Thursday, December 2, 2010

Rolling Down Memory Lane...there's a distant smile

Rolling down memory lane, I observed a distant smile.


No, she was not 50 miles away from me...she was in front of me...but the "distance" in her smile was uncanny. She smiled with ease and glare. It was an instant snapshot. But she wasn't happy, NO, she wasn't  angered, NO...but she kept that smile on her face, as if this was the only thing she knew how to do. Her smile could effect change in anyone who glanced at it. It mesmerized. Not to give into Wonder and Awe nor Amazement, but instead it caused confusion.




A confusion that stood out amongst her friends. A smile that when you looked in her eyes, they glistened... maybe it was the ghost of her past or maybe it was a foreboding of the future...but she was only ever concerned with the present. But she continues to smile...it's all she knows.

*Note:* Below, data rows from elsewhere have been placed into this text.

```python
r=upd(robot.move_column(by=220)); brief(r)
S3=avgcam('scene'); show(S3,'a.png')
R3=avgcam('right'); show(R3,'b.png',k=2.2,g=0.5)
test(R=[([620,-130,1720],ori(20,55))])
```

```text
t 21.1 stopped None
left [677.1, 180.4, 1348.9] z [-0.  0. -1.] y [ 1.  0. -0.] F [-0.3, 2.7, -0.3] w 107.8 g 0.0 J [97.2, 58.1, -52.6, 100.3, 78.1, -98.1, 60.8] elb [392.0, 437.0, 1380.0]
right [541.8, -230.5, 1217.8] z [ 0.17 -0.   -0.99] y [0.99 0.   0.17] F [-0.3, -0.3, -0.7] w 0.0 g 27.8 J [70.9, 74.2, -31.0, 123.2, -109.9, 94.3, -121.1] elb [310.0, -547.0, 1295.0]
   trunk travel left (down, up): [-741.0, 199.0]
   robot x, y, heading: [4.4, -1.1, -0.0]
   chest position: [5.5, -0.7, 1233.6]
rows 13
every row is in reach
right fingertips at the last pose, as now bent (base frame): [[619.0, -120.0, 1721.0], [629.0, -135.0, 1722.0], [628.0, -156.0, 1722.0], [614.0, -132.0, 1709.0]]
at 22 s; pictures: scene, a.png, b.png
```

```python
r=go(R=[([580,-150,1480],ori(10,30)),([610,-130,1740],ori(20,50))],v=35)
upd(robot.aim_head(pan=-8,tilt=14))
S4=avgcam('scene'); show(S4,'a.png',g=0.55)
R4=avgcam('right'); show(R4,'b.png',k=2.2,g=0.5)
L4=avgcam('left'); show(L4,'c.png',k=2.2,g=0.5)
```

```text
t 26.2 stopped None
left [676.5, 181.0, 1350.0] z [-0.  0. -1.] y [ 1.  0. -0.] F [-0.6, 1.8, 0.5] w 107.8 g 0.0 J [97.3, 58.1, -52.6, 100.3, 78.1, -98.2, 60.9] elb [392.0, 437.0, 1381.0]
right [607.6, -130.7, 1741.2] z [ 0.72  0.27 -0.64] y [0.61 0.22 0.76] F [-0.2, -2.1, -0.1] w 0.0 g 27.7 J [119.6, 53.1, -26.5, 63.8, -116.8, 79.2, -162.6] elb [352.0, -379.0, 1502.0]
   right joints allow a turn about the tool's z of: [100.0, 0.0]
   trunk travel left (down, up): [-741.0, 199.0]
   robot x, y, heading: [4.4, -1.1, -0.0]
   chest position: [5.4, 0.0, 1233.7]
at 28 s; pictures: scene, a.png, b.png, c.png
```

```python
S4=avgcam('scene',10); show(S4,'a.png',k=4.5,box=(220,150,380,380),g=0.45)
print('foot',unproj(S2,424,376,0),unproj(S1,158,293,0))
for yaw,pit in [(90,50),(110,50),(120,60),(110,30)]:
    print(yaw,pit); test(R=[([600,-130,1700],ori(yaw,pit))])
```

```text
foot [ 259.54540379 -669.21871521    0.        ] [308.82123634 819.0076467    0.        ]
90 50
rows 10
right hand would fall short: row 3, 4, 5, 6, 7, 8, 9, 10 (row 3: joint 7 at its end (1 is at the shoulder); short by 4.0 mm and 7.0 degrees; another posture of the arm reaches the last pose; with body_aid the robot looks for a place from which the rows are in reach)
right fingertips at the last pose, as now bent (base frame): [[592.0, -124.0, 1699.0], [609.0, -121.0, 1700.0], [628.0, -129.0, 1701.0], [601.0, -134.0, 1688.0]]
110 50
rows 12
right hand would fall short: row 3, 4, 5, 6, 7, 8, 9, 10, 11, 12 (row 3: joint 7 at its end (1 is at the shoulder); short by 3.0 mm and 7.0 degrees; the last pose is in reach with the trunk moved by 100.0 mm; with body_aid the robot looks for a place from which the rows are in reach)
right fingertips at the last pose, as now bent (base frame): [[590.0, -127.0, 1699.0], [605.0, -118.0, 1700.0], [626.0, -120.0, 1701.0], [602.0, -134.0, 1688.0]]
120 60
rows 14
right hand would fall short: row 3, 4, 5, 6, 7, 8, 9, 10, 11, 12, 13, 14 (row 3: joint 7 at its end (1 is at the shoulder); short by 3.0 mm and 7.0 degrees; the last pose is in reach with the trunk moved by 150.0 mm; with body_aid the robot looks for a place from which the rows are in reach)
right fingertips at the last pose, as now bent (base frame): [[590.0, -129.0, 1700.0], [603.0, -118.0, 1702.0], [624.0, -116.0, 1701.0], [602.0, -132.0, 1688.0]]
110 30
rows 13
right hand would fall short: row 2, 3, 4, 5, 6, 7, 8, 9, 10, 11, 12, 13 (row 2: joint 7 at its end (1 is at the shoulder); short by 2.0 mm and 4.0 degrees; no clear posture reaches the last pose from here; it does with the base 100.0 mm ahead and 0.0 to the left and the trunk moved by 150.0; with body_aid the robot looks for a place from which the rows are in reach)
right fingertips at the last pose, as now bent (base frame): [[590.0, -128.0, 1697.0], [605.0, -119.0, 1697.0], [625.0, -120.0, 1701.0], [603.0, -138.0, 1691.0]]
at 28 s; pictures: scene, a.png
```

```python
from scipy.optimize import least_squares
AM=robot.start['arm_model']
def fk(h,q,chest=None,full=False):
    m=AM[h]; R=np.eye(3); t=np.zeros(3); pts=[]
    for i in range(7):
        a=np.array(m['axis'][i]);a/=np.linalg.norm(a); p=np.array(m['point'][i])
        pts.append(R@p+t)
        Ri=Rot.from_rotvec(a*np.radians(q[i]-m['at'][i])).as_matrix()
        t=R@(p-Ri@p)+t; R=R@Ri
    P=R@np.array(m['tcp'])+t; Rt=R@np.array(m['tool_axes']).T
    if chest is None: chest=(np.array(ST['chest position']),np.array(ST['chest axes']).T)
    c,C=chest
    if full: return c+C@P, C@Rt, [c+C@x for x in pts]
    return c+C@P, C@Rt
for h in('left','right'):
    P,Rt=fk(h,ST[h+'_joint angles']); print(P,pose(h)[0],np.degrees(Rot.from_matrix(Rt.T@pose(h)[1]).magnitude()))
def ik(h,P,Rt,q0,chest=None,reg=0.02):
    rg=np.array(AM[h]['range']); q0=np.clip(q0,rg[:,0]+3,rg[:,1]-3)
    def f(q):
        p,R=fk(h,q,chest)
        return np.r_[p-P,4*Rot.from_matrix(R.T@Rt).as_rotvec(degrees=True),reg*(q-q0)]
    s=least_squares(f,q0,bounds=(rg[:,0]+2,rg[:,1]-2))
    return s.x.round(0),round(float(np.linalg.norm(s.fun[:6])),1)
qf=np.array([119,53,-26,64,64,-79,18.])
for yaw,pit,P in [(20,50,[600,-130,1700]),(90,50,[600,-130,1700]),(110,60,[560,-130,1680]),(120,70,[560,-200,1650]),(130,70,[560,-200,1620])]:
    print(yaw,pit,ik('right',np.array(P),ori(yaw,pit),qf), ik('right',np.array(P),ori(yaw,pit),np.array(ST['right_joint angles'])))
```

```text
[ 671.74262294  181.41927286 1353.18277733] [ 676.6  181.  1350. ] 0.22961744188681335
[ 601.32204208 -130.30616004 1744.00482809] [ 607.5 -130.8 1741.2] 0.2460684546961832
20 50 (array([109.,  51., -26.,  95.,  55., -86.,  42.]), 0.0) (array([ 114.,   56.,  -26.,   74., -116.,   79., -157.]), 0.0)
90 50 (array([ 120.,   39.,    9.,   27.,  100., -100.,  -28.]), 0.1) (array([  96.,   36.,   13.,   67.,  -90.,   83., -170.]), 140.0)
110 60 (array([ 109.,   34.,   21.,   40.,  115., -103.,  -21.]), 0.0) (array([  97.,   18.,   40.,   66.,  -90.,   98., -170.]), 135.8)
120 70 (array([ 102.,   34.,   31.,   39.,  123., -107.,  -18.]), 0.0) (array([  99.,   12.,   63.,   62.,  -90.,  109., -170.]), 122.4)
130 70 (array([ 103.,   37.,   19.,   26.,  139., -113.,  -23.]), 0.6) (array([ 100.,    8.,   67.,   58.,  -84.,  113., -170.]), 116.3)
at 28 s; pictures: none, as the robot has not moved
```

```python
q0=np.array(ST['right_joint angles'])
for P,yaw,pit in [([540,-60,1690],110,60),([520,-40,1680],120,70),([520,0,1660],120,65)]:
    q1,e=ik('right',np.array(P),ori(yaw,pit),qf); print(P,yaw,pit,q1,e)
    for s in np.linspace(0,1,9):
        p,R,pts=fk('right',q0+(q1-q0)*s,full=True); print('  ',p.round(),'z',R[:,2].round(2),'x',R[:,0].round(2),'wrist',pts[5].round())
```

If you ever asked her why does she not frown nor why does she not break...she couldn't answer...she'd only reply with a smile. Not devious nor mischievous, a subtle and serene smile. She was best at procuring so.



As lady lucky stood beside her,  she smiled...she smiled so arduously because it was like an angelic presence. She didn't know how to react, but she did what she did best...her fond smile. It was like she was destined to do so. There was no better feeling than her smiling. It was her comfort, her safety net, her whole being without reserve.

Give her a chance to smile once, she smile trice. She knew the meaning behind a smile...she felt the meaning behind a smile, she lusts for the feeling behind a smile. She never had a reason to frown...at least to the untrained eye. A grimace...


Infectious as her smile was, she never hid it. She saw beauty with each bone that she moved in her face. She saw it's brilliance and its quiescent that it portrayed. She never let go of the smile that she loathed the most.

Yes, she loathed her smile...she loathed that her smile because she could not portray her happiest retrospection. What she and all saw outward...she couldn't produce internally, but she keeps smiling.